Minimum Spanning Trees
Minimum spanning trees and its various algorithms
Who doesn’t love a good maze? Small, little puzzles for children to solve or for farmers to grow. Everyone knows the basic principles behind every maze, but have you ever tried making one yourself? Give it a shot. Spend a couple of minutes drawing out a maze and see what you can come up with.
Not so easy, is it? Now imagine drawing a gigantic, elaborate maze, one with millions of unique paths that no human could ever solve. Such a task would be a serious challenge for even the most skilled artists and architects, but not for a computer. How can we program a computer to create a maze for us? Well, let’s start by formalizing what a maze consists of. To simplify things, let’s assume that we are working with a rectangular maze composed of only vertical and horizontal lines.
A maze has these properties:
  • Exactly one entry point and one exit point
  • Exactly one path going from the entry to the exit (excluding paths involving backtracking)

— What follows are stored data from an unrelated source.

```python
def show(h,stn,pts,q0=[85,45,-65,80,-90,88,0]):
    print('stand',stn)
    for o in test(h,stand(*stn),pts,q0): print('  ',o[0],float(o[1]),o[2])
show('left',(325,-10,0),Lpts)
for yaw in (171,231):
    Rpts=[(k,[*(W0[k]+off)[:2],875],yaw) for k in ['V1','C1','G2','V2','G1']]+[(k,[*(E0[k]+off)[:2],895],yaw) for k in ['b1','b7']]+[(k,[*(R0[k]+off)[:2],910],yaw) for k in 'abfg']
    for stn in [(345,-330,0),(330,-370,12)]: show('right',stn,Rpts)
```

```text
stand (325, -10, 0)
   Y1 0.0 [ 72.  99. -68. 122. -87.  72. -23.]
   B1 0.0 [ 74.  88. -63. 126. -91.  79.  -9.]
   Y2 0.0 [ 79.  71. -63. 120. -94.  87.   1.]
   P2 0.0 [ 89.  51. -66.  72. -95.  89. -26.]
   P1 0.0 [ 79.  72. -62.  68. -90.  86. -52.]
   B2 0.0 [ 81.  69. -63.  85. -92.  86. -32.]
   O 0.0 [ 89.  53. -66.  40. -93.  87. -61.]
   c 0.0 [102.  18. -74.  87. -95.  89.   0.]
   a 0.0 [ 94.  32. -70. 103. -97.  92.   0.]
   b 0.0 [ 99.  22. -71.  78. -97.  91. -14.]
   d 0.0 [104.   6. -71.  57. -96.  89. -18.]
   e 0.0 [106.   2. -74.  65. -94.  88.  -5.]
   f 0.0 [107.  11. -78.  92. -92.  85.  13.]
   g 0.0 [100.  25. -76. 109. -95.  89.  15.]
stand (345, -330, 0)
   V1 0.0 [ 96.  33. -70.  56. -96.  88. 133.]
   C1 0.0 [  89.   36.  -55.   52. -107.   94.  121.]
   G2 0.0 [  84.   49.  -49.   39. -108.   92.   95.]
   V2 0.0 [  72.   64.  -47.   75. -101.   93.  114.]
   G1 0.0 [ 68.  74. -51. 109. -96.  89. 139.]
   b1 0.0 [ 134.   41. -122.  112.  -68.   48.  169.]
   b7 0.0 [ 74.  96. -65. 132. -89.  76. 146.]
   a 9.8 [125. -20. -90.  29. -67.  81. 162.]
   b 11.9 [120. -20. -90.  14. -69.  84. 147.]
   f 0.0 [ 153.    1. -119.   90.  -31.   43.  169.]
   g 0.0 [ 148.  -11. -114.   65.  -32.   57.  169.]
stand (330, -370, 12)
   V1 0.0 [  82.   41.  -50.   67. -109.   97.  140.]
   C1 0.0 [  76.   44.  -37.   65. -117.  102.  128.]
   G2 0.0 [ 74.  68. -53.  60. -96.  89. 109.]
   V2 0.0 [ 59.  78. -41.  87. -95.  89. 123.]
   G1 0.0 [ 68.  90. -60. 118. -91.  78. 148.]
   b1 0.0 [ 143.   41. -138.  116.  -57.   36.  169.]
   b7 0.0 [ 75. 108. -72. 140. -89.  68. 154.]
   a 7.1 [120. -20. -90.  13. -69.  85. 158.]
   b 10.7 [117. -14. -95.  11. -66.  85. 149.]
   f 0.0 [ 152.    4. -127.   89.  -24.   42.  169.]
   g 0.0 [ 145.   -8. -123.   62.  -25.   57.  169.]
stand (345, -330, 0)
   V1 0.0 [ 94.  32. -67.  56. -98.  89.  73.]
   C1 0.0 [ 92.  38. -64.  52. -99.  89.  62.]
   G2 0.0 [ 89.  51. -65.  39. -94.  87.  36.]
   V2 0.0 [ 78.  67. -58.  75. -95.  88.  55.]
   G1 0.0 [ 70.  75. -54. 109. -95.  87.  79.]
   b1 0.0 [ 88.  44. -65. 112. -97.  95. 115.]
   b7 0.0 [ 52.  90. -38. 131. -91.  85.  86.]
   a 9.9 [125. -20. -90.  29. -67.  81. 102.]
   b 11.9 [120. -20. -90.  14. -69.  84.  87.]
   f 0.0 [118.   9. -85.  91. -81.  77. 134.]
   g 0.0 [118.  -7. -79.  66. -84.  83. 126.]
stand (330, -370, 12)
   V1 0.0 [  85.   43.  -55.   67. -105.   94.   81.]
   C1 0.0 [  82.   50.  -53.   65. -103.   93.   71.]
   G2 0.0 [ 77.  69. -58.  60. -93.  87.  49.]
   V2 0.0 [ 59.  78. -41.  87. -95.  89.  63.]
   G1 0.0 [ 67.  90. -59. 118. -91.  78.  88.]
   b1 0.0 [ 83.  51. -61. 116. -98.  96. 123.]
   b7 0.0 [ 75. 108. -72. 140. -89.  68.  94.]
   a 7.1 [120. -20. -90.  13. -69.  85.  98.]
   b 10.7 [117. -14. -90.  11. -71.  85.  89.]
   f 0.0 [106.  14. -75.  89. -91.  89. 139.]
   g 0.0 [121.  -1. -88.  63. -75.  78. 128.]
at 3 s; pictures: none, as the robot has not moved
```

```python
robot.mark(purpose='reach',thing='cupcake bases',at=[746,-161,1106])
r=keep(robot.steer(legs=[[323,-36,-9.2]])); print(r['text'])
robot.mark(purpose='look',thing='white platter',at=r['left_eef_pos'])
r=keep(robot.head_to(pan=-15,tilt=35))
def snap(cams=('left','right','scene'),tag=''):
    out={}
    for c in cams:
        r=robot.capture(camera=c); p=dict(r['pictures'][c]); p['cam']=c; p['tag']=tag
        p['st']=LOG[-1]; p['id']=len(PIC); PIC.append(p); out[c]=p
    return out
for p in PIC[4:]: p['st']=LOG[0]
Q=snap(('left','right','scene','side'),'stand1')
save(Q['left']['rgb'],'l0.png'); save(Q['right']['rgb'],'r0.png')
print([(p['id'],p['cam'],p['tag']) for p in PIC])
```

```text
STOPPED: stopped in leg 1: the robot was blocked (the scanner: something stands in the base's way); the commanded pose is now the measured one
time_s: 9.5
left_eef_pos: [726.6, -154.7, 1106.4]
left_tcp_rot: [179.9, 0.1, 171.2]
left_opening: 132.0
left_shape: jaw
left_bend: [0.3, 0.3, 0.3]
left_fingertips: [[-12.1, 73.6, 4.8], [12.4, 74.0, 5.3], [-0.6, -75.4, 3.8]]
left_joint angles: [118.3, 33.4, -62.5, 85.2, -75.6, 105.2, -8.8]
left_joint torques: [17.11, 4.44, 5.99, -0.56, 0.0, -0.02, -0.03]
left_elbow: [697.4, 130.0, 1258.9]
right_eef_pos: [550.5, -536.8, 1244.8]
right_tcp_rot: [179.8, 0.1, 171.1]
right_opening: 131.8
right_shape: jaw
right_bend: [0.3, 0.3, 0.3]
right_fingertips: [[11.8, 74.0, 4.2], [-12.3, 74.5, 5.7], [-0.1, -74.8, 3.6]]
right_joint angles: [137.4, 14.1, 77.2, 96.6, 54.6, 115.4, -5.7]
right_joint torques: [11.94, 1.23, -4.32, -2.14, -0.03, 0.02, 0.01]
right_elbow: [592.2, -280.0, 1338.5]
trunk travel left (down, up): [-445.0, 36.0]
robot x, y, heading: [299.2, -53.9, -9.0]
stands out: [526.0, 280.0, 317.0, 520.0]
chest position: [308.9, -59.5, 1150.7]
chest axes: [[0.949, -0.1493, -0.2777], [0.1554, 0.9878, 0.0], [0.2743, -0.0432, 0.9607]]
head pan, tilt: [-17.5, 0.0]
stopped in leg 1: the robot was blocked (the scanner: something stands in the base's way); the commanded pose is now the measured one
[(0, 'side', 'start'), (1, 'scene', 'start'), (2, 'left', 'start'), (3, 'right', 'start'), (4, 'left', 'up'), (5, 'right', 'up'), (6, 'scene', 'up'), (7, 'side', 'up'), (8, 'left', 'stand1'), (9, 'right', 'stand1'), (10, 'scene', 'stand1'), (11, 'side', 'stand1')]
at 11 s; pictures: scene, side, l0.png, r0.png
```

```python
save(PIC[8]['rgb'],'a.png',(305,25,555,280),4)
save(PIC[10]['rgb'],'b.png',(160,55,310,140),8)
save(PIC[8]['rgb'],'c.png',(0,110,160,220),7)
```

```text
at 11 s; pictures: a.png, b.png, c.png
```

  • Every path other than the correct one should result in a dead-end
Using these parameters, we can make some abstractions about our problem. Between any two given points in our maze, there should be exactly one path from the start to that point (if we never backtrack), and it should be possible to reach any location in the maze. If you’ve read the previous articles, this should remind you of a tree. Recall that one property of a tree is a graph where there is exactly one path between every set of two nodes. We can then simplify this problem to constructing a tree out of a group of nodes.
Visualize our maze as a grid of rectangular cells. Each cell has 4 walls, and we want to break a number of these walls such that we satisfy our constraint that there is exactly one path between any two cells. After doing so, all that’s left is to break two of the outer walls to create a starting and ending point.
maze-generation-img-1.png
The graph equivalent of breaking a wall between two cells is constructing an edge between the two nodes representing those cells. So essentially, we have a collection of nodes where each node has up to four potential connections. Our task is choosing some number of those neighbors to connect to with an edge, forming a tree containing all of the nodes. This is known as a spanning tree. We could easily make a simple maze (shown below) that fits all the constraints, but that wouldn’t make an exciting maze. We want something more challenging to solve.
maze-generation-img-2.png
To make a more complex maze, we need to randomize our algorithm. We can randomly choose walls to break until we get a spanning tree. If you’ve heard of the minimum spanning tree problem, a random spanning tree is the same idea but being random rather than the minimum. Many different algorithms accomplish this that all vary based on running speed and how it randomly makes decisions. Some random spanning tree algorithms are biased toward long, narrow corridors (recursive backtracking), while others create shorter dead ends (Kruskal’s algorithm, Prim’s algorithm), and others use a perfectly random uniform distribution (Wilson’s algorithm). Some algorithms start with a grid full of walls and break them to form paths, while others begin with a blank slate and place walls.
maze-generation-img-3.png
Ultimately, all of these maze generation algorithms may have a different way of producing the spanning tree, but they all have the same central idea: forming a spanning tree out of a set of nodes. So next time you ever find yourself needing to draw a maze, however often or rare that may be, think about how a computer would do it. Try it out right now. Start with a grid of squares and erase walls until you have a maze, then compare it to what you drew at the beginning of this article!